Andy McDonald is one of the few surviving senior Labour figures in the Tees Valley. He tells Chris Lloyd how the party can rebuild after the Tory tsunami swept through

MONDAY may not be the foot-to-the-floor, tyre-screeching acceleration away from Covid-19 that Boris Johnson’s roadmap had once suggested, but as we slowly leave the pandemic behind, we will come to a political crossroads.

That’s the view of the most senior Labour figure left in the Tees Valley following the outbreak of Toryism that has proved so contagious in the last two years that MPs, the metro mayor and local councils have turned the area almost entirely blue.

The Northern Echo: James Walsh

“Look at all the seats we’ve lost,” says Andy McDonald, the Middlesbrough MP and shadow cabinet Employment spokesman, surveying the political wreckage. “There’s just me and Alex Cunningham in Stockton North sitting there as two red dots, and we’ve got to think about how we recover the ground.”

He believes that as the country pulls away from the pandemic, people will begin to look to a new direction.

“There’s a moment now where we are coming out of this pandemic and we are genuinely reaching a fork in the road,” he says. “Are we going to revert to the short termism, quarterly returns, exploitative practices of the past, or are we going to embrace the desire for a new deal for working people and have an economic structure that provides that equality, fairness, security and opportunity for our people?

“There’s a real sense that people worked so hard during the pandemic but they haven’t been regarded or protected in the right way.”

Instances from the one per cent pay offer for nurses to the “fire and re-hire” policies of big companies show him that Labour has to, once again, get alongside working people.

“We have to earn the right to represent people, to fight for the issues that matter to them,” he says. “We’ve got to convince them that we are on their side and will make the lives of themselves and their families considerably better. They didn’t see that in us.”

Under Jeremy Corbyn’s leadership, people didn’t see Labour as standing up for the country.

“I reject the cry that we are not patriotic,” he says. “Dedication to the wants and needs of the British people is our raison d’etre, and you can’t get more patriotic than that, but the background is Brexit.
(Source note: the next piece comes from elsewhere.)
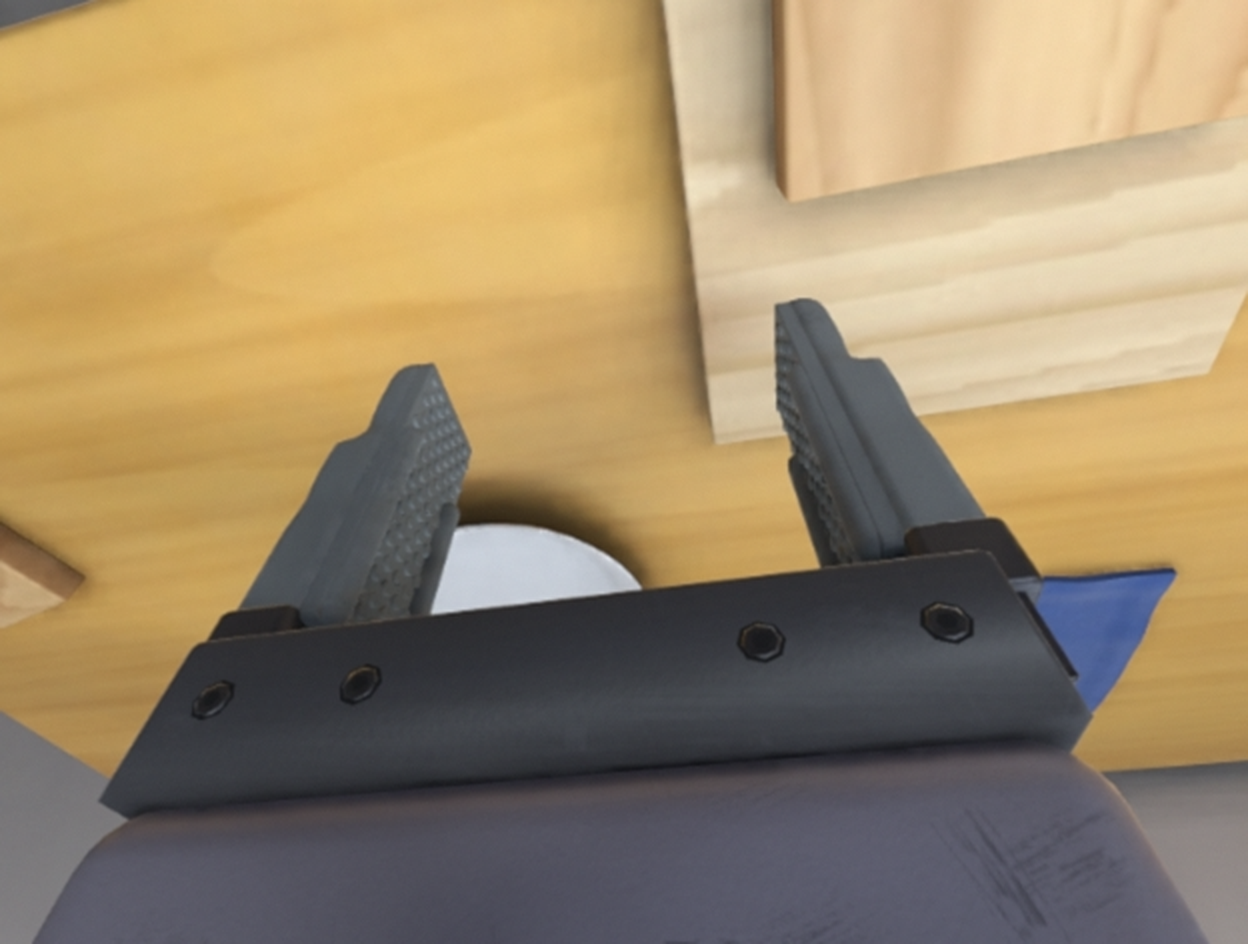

“As far as the world is concerned, the Labour Party did not have a clear and convincing position. We were trying to navigate a course through a no-deal Brexit, which would have been catastrophic, and I think that communicated as being unclear opposite the Tories’ clarity of ‘getting Brexit done’.”

But, as the fork in the road looms, he sees an opportunity for Labour with the creation of the freeport on Teesside, which the Conservatives hail as one of the first big benefits of Brexit.

“The freeport offer is a whole series of corporate welfare incentives on an industrial scale without any corresponding benefit for the working people, who have got to be there and to be able to bargain to get the best outcome for themselves,” he says. “When I hear of the sovereign wealth fund of Abu Dhabi wanting to come to Teesport, then I worry, because they will not recognise the ability of working people to negotiate and bargain, they won’t recognise trade unions.”

Although the huge industrial employers of the past, in which the Labour movement was rooted, have gone, Mr McDonald, who was a solicitor before he became Middlesbrough MP in 2012, sees Labour regrouping and reorganising through unions, in the public sector, in local communities and across social media, and so reconnecting to its core values and voters.

“We have to engage in an intelligent and thoughtful way in our communities and workplaces because we have been founding wanting over the last four general elections,” he says. “That northern collectivism is rooted in our industrial and manufacturing past and our present and it has not gone away.

“It is where we come from. It defines us.”

And, naturally, he believes Keir Starmer – who this weekend is starting a summer-long relaunch – is the man to lead that grassroots reconnection, in the way that the England football team got the nation on side.

“Look at the way Gareth Southgate has conducted himself,” he says. “He’s a man of great honesty integrity and decency. Keir is not a comic or an acrobat or a fool. He is serious, he’s decent honest, a man of integrity and principle, and I think that that will eventually win out,

“Boris Johnson is ebullient, he’s effusive and he’s very persuasive, but unfortunately 90pc of what he says happens to be untrue, like his wonderful enthusiasm about freedom day or terminus day – but the truth is we are going to live with Covid for a long time.

“He’s been given an awful lot of licence because everybody wants us to succeed through this pandemic, but when we come out of it, that will not sustain him because what he’s offering is not sustainable, it will not transform lives, it will not level up after the levelling down of the last 11 years, and that will become evident over the next few years.”

And that’s when the country will reach its post-pandemic political crossroads – but will Labour be ready to effect a change in direction?